Katalanisch und Spanisch

04.02.2010 - Clementine Kügler - Übersetzerin 

Die Verschärfung des katalanischen Kinogesetzes verlangt, dass die Hälfte aller Kopien, die in die Kinos kommen, Katalanisch synchronisiert wird (die andere Hälfte auf Spanisch), wo man doch eigentlich dafür plädiert, dass die Filme in Originalversion das Fremd-Sprachenverständnis erheblich verbessern würden. Das neue Gesetz für den Handel, sieht Strafen von bis zu 100 000 Euro oder sogar die vorübergehende Schließung des Geschäfts vor, wenn nicht katalanisch ausgeschildert wird oder der Kassenbon auf Katalanisch ist. Die beiden linguistischen Verschärfungen liegen dem Parlament zur Verabschiedung vor.

Der spanische Ärztemangel kann zu ernsten Problemen führen. Die Zahl der in Frage kommenden Mediziner noch dadurch einzuschränken, weil bestimmte Regionen die Regionalsprache zur Bedingung machen, hilft nicht, das Problem zu lindern. Die Zulassung zum Studium von Katalanisch-Sprachtests an den katalanischen Universitäten abhängig zu machen, an denen über 70 Prozent der Medizin-Studenten nicht aus Katalonien kommen, wird von der Partei ERC gefordert.

Die öffentlichen Schulen bieten nur auf persönliche Bitte der Eltern die Möglichkeit, dass ihre Kinder das erste Schuljahr auf Spanisch unterrichtet werden (atención individualizada). Die Sprach- und Kulturpolitik der katalanischen Regionalregierung geht immer mehr in die Richtung nur Katalanisch und nicht Spanisch, statt Katalanisch und Spanisch, obwohl die Zweisprachigkeit in der Verfassung verankert ist.

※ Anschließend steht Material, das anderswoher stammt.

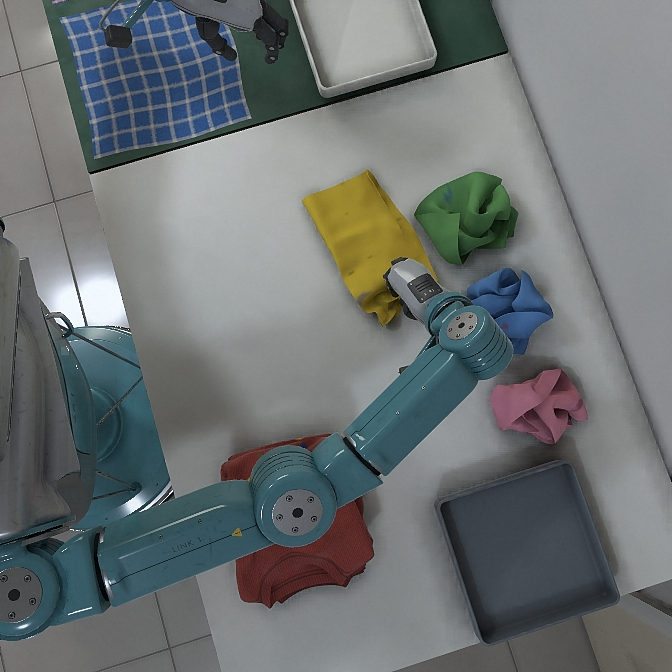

Und gerade Barcelona ist doch eine kosmopolitische Stadt, die wegen ihrer Offenheit und ihres internationalen Flairs beliebt ist. 300 000 Ausländer leben in der katalanischen Hauptstadt, seit der Olympiade 1992 hat sich die Zahl der in Barcelona lebenden Ausländer verzwölffacht. Hinzu kommen die vielen spanischen Zuwanderer, die nicht in Katalonien geboren wurden, aber hier seit Jahrzehnten leben. Und auf dem Land und an der Küste…

Und wenn man ohne Katalanischkenntnisse die Stadt besucht, gibt es überhaupt keine Probleme. Wenn man einen Laden, ein Amt oder eine Arztpraxis betritt und katalanisch oder spanisch grüßt, dann wird einem in den allermeisten Fällen auch in der Sprache geantwortet. Das gebiete die Höflichkeit, sagte mir eine Angestellte, als ich sie fragte, wie sie das denn handhaben, noch dazu mit so viel Ausländern, die sich oft bemüht haben, die Sprache ihres Gastlandes zu erlernen und da meinten, mit Spanisch können sie ja nicht falsch liegen.

So ist das: die Höflichkeit, der Umgang gebietet, aber doch kein Gesetz, kein Zwang, bitte. Es kann keinen Sinn machen, eine Minderheitssprache künstlich und gesetzlich aufzubauschen. Jeder, der über familiäre oder kulturelle Wurzeln Interesse hat, Katalanisch zu sprechen, zu lernen, zu leben, der soll das tun können, aber doch nicht, indem man eine Sprache, die 400 Millionen Menschen sprechen, offiziell versucht, in den Hintergrund zu schieben.

Die Sprache lebt doch, wird gesprochen, wird von vielen Zuwanderern erlernt, weil das die Integration so mit sich bringt, die auf Katalanisch geschriebene Literatur boomt, wo ist denn das Problem? Eine Sprache per Zwang durchzusetzen, empfinden manche Leserbriefschreiber als umgekehrte Politik der Franco-Zeit: damals sollte nur Spanisch gesprochen werden, jetzt nur Katalanisch. Und ausgerechnet die Institution zur Verteidigung der katalanischen Sprache, das Observatori de la Llengua Catalana (OLC), schickt alle Informationen und Pressemitteilungen auf Englisch. Warum wohl?